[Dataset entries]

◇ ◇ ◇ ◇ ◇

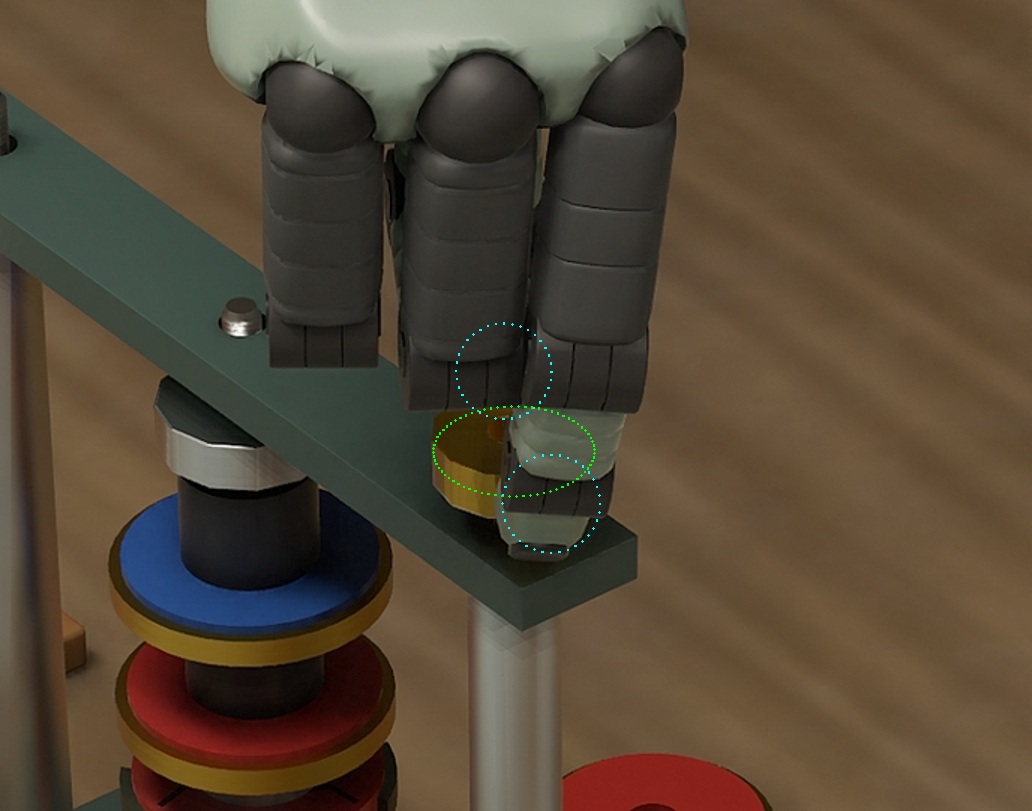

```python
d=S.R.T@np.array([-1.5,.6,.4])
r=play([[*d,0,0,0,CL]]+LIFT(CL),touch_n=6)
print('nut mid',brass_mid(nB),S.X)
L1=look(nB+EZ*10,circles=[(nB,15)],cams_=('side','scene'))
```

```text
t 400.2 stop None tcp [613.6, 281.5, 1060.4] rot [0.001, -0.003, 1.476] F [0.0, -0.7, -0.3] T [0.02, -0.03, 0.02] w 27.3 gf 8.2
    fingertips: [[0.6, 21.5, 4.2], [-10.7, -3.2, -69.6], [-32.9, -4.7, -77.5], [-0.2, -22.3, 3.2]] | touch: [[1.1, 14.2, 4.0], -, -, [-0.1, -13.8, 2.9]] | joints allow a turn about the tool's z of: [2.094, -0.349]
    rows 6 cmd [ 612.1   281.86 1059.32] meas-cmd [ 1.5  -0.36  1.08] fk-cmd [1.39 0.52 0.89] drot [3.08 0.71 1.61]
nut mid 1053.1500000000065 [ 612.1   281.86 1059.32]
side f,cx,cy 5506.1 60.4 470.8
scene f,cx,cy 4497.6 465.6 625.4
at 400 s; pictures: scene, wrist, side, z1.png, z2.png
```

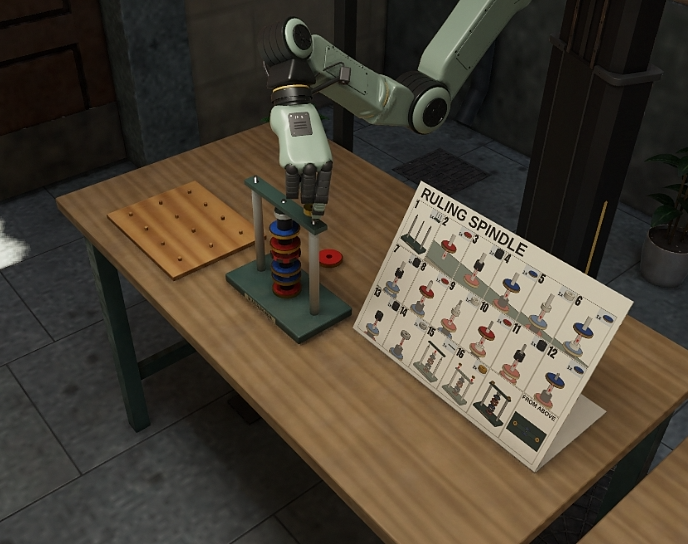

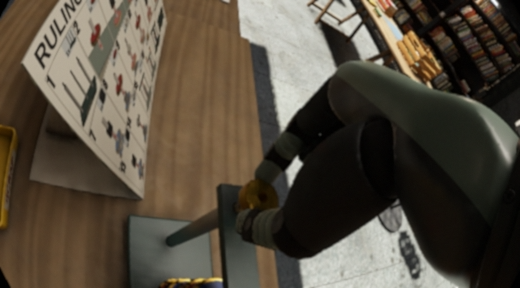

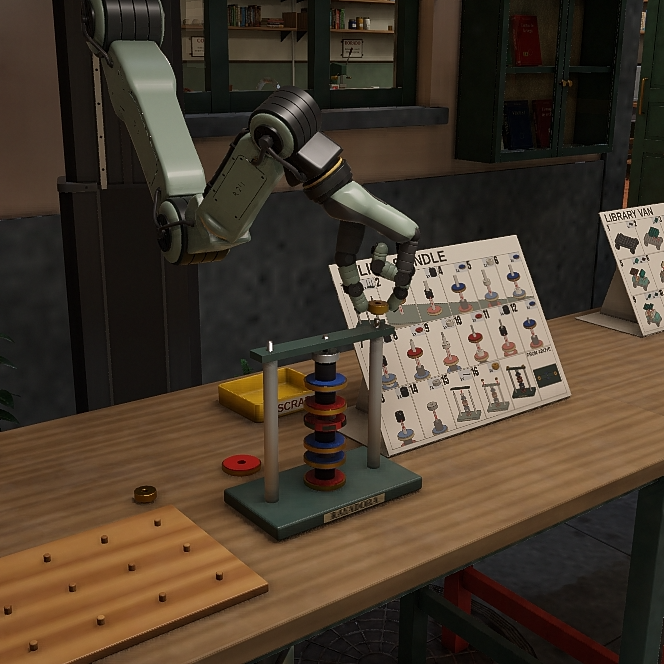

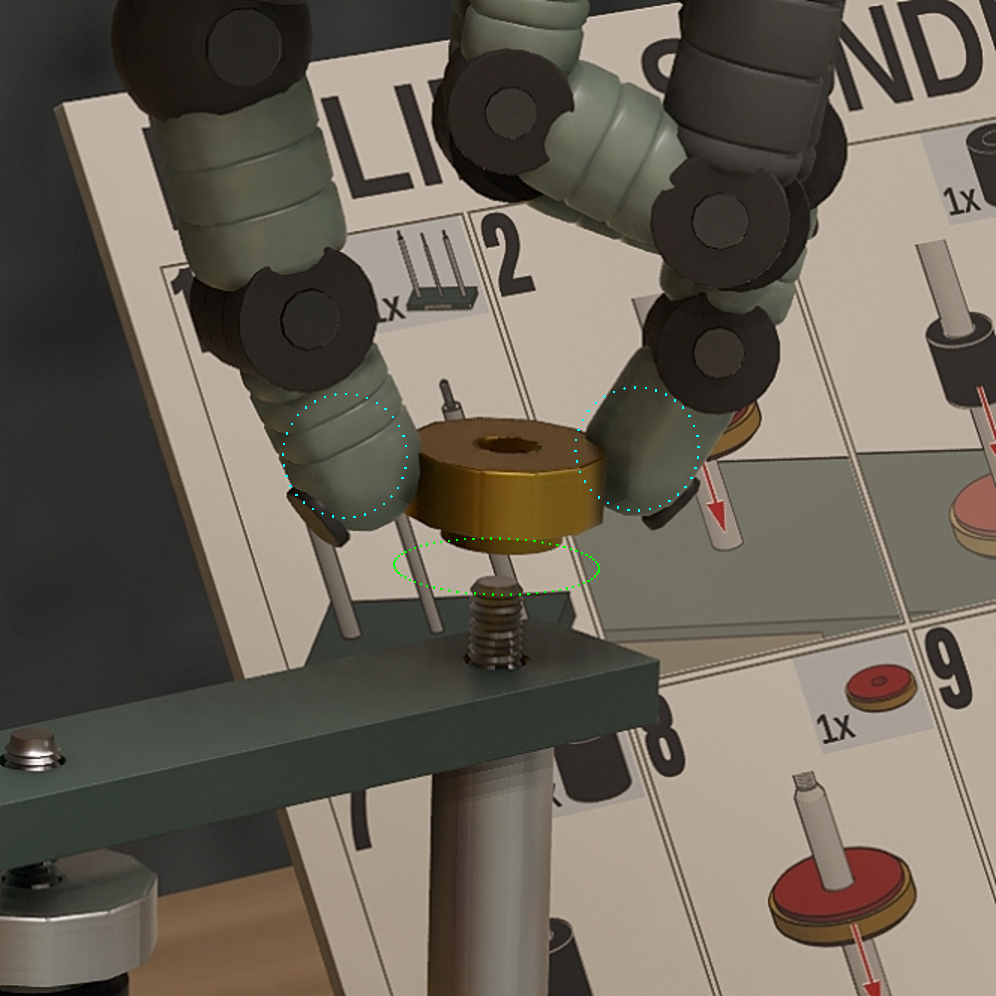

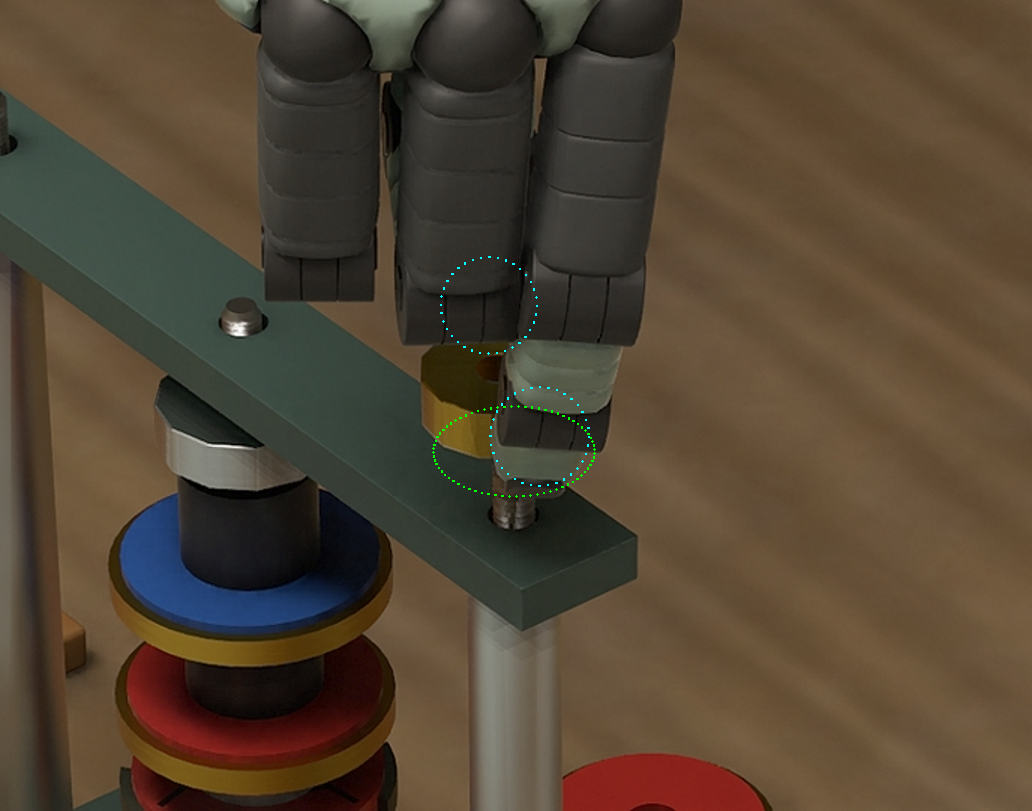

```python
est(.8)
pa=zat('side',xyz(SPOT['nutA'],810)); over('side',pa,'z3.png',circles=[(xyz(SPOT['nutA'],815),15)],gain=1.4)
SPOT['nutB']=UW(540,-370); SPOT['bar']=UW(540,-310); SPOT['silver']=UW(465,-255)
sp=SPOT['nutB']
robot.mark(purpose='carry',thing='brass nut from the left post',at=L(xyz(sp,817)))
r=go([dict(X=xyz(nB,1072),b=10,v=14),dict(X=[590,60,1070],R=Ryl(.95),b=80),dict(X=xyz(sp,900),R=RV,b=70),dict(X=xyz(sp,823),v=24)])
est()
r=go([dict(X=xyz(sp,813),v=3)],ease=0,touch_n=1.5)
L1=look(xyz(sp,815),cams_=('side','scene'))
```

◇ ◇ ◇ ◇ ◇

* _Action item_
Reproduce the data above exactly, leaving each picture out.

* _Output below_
```python
d=S.R.T@np.array([-1.5,.6,.4])
r=play([[*d,0,0,0,CL]]+LIFT(CL),touch_n=6)
print('nut mid',brass_mid(nB),S.X)
L1=look(nB+EZ*10,circles=[(nB,15)],cams_=('side','scene'))
```

```text
t 400.2 stop None tcp [613.6, 281.5, 1060.4] rot [0.001, -0.003, 1.476] F [0.0, -0.7, -0.3] T [0.02, -0.03, 0.02] w 27.3 gf 8.2
    fingertips: [[0.6, 21.5, 4.2], [-10.7, -3.2, -69.6], [-32.9, -4.7, -77.5], [-0.2, -22.3, 3.2]] | touch: [[1.1, 14.2, 4.0], -, -, [-0.1, -13.8, 2.9]] | joints allow a turn about the tool's z of: [2.094, -0.349]
    rows 6 cmd [ 612.1   281.86 1059.32] meas-cmd [ 1.5  -0.36  1.08] fk-cmd [1.39 0.52 0.89] drot [3.08 0.71 1.61]
nut mid 1053.1500000000065 [ 612.1   281.86 1059.32]
side f,cx,cy 5506.1 60.4 470.8
scene f,cx,cy 4497.6 465.6 625.4
at 400 s; pictures: scene, wrist, side, z1.png, z2.png
```






```python
est(.8)
pa=zat('side',xyz(SPOT['nutA'],810)); over('side',pa,'z3.png',circles=[(xyz(SPOT['nutA'],815),15)],gain=1.4)
SPOT['nutB']=UW(540,-370); SPOT['bar']=UW(540,-310); SPOT['silver']=UW(465,-255)
sp=SPOT['nutB']
robot.mark(purpose='carry',thing='brass nut from the left post',at=L(xyz(sp,817)))
r=go([dict(X=xyz(nB,1072),b=10,v=14),dict(X=[590,60,1070],R=Ryl(.95),b=80),dict(X=xyz(sp,900),R=RV,b=70),dict(X=xyz(sp,823),v=24)])
est()
r=go([dict(X=xyz(sp,813),v=3)],ease=0,touch_n=1.5)
L1=look(xyz(sp,815),cams_=('side','scene'))
```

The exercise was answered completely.